子宮頸部(子宮の出口付近)にできるがんを子宮頸がんといいます。

20歳代の女性にも 発症リスクがあり注意が必要です。初期で発見されればほぼ100%治るので、早期発見のために年1回は検診を受けるようにしましょう。

最近、子宮頸がんの原因として「ヒトパピローマウィルス(HPV)」によるものが約60%と高率に認められることが分かりました。

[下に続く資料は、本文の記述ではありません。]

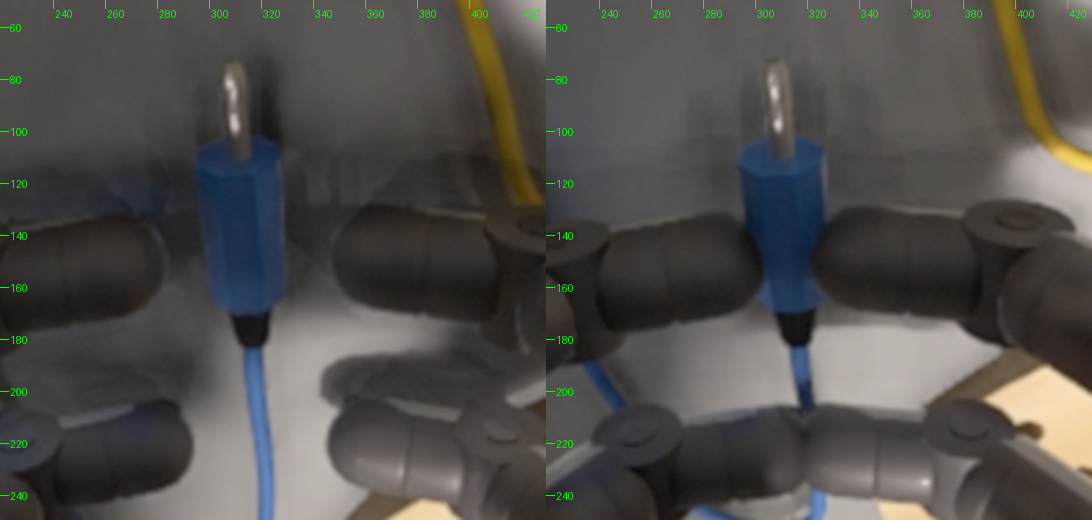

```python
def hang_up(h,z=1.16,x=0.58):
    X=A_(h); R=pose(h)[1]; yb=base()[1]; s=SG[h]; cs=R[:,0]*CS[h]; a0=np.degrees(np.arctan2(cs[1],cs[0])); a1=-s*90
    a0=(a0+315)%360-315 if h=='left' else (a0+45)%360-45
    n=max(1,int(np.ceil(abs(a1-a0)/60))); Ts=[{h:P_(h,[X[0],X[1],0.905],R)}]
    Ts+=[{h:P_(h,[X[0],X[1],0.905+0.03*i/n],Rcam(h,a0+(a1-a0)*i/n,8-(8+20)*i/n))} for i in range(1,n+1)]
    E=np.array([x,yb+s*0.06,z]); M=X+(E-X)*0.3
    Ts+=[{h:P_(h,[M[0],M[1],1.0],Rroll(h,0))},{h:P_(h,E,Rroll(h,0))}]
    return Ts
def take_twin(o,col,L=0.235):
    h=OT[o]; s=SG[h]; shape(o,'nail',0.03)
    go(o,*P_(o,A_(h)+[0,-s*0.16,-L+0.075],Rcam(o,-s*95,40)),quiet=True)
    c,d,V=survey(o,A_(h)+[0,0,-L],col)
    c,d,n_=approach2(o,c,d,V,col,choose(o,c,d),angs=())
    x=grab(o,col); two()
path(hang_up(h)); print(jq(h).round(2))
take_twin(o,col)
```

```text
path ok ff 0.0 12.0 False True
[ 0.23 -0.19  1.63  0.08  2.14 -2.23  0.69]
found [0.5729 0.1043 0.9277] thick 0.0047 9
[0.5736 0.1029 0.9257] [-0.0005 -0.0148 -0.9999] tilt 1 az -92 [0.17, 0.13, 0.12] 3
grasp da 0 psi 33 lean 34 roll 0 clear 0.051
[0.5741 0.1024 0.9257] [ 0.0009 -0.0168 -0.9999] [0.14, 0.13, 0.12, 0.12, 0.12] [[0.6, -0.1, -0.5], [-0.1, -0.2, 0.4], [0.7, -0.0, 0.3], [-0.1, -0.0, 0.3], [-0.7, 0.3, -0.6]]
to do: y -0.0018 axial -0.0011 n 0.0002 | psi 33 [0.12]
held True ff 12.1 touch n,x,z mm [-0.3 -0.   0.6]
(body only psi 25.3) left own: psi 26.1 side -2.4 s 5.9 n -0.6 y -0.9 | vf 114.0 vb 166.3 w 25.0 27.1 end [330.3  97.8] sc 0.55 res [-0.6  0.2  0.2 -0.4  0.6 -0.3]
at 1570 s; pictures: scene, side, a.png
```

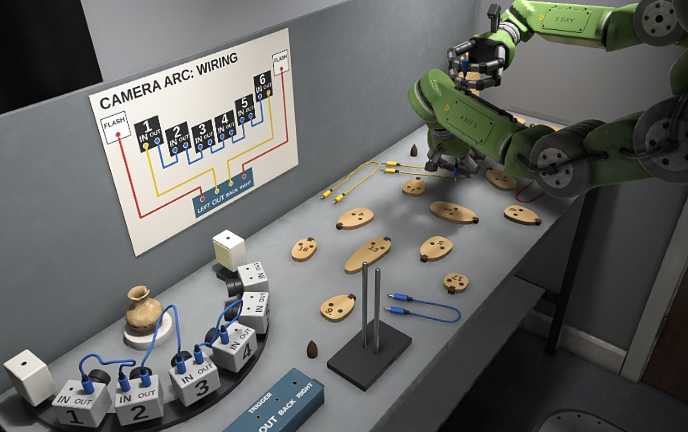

HPVは誰もが感染しうる、ごくありふれたウィルスでほとんどの場合は自然消失しますが、一部が数年かけてがん化するといわれています。このため近年HPV感染予防に「子宮頸がんワクチン」が、国の推奨事業として広く投与されるようになりました。これにより将来の子宮頸がん患者数の減少が見込まれましたが、報道にもありますように、子宮頸がんワクチンによる副作用としての諸症状の報告が相次ぎ、一時(2014年冬現在)積極的な推奨は控えられるようになりました。

ワクチンそのものの有効性は広く認知されているだけに今後の発表が待たれるところです。その間は引き続き、定期的ながん検診を受けることが大切です。

子宮体がん

子宮本体の内側(赤ちゃんを育む場所)をおおう膜(内膜)にできるがんを子宮体がんといいます。

性器出血やおりものの増加・下腹部痛などで見つかる場合があります。子宮頸がんと異なり、更年期とそれ以降の40~60歳代の女性に発症リスクがあります。

初期に発見されれば子宮頸がんと同様に治癒率は高いので、40歳以降は内膜チェックを年に一度は子宮頸がん検診とともに受けるようおすすめいたします。